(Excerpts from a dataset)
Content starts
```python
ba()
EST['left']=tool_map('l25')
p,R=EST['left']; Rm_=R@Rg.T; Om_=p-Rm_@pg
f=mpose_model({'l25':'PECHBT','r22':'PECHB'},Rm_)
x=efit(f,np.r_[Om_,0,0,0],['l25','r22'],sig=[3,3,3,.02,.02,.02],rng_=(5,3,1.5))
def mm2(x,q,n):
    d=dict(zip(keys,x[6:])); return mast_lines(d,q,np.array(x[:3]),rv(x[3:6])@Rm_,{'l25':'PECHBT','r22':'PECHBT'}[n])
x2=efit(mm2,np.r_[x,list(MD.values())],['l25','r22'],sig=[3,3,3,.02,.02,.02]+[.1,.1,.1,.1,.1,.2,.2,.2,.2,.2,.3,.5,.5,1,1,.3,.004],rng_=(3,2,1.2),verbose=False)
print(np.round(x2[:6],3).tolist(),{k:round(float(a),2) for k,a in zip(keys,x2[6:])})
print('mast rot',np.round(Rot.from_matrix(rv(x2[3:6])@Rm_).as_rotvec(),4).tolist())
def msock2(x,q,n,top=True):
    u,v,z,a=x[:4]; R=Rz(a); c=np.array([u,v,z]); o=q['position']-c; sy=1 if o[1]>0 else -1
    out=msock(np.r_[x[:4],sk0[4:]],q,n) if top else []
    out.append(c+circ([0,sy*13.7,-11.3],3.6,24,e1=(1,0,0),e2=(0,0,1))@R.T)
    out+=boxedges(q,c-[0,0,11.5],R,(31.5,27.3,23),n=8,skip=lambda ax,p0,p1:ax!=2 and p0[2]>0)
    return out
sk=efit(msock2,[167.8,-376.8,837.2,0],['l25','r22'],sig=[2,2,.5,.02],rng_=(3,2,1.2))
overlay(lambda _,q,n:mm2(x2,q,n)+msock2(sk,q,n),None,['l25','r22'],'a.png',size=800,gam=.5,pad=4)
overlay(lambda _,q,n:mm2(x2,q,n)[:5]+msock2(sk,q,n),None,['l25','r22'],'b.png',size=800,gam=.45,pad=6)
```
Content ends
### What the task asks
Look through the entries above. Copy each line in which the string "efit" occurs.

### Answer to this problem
x=efit(f,np.r_[Om_,0,0,0],['l25','r22'],sig=[3,3,3,.02,.02,.02],rng_=(5,3,1.5))
x2=efit(mm2,np.r_[x,list(MD.values())],['l25','r22'],sig=[3,3,3,.02,.02,.02]+[.1,.1,.1,.1,.1,.2,.2,.2,.2,.2,.3,.5,.5,1,1,.3,.004],rng_=(3,2,1.2),verbose=False)
sk=efit(msock2,[167.8,-376.8,837.2,0],['l25','r22'],sig=[2,2,.5,.02],rng_=(3,2,1.2))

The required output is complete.